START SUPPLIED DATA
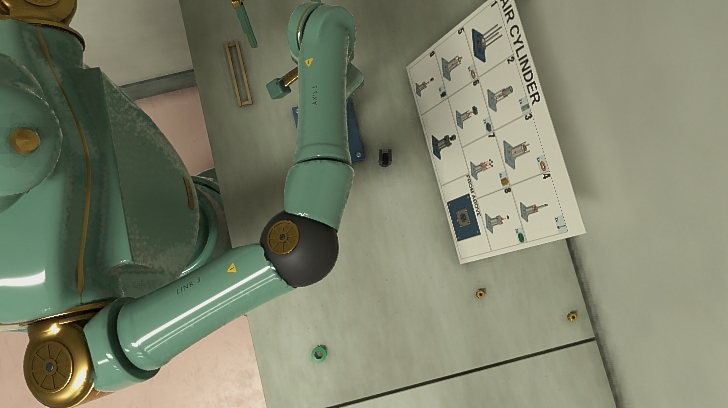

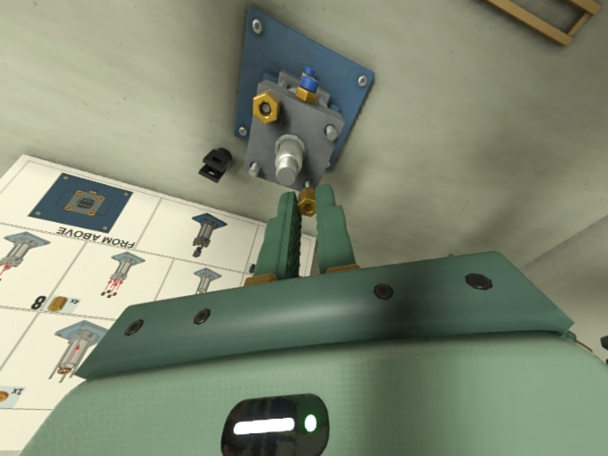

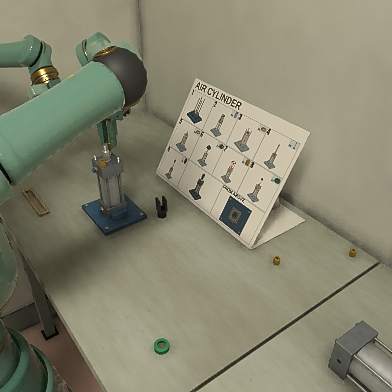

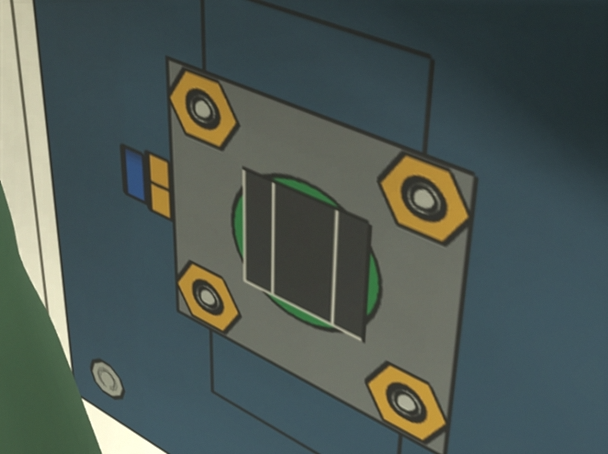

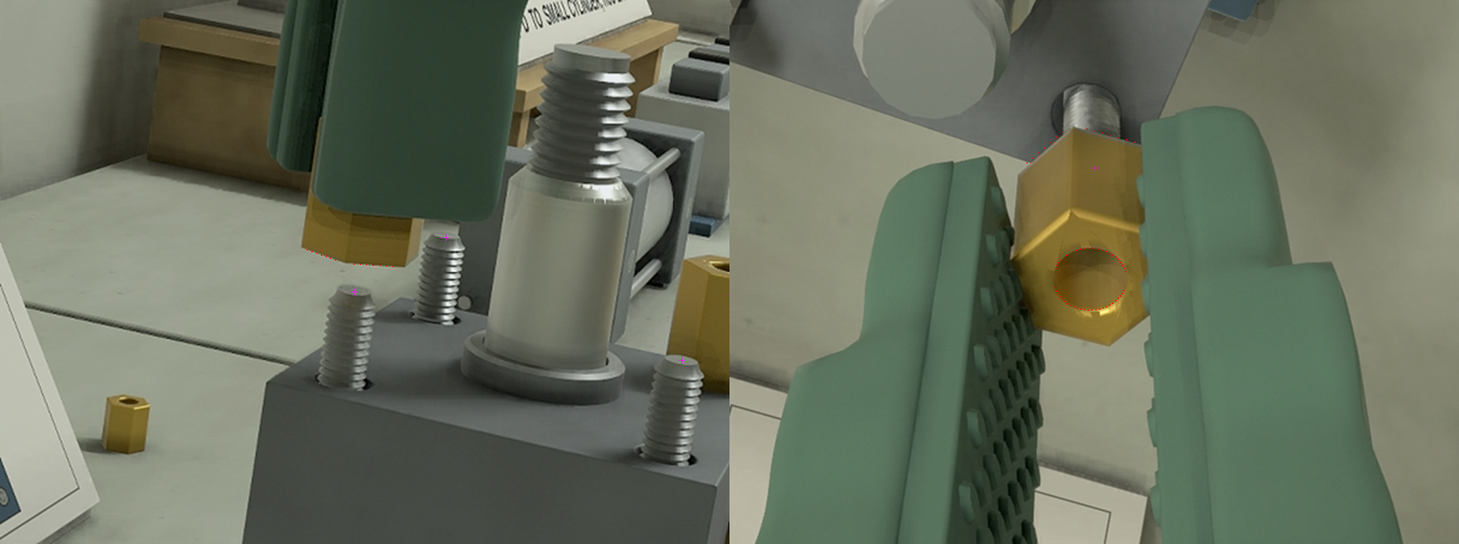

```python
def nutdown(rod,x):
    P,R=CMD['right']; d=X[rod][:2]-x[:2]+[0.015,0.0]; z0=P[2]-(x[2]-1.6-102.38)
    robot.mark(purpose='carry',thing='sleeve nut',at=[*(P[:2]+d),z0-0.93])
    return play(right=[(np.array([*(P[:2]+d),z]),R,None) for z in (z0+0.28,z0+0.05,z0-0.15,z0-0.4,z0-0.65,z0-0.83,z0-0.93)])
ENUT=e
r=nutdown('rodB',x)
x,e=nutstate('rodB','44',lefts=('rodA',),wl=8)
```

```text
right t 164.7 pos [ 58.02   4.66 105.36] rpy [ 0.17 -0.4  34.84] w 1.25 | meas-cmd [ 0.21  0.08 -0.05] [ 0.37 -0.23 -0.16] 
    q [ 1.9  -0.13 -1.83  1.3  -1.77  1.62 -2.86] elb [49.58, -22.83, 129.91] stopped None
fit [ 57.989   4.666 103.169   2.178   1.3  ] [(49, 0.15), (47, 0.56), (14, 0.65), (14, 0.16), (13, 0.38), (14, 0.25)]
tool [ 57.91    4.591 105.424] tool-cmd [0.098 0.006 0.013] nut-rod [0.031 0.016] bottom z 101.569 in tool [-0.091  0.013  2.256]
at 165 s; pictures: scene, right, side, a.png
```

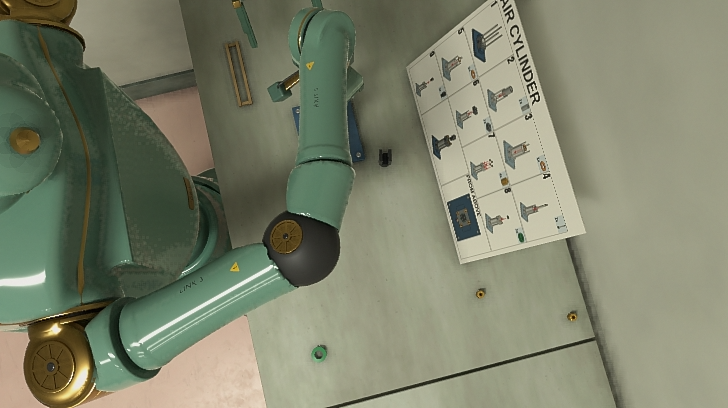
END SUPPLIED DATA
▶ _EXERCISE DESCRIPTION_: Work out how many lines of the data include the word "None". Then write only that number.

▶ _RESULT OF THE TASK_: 2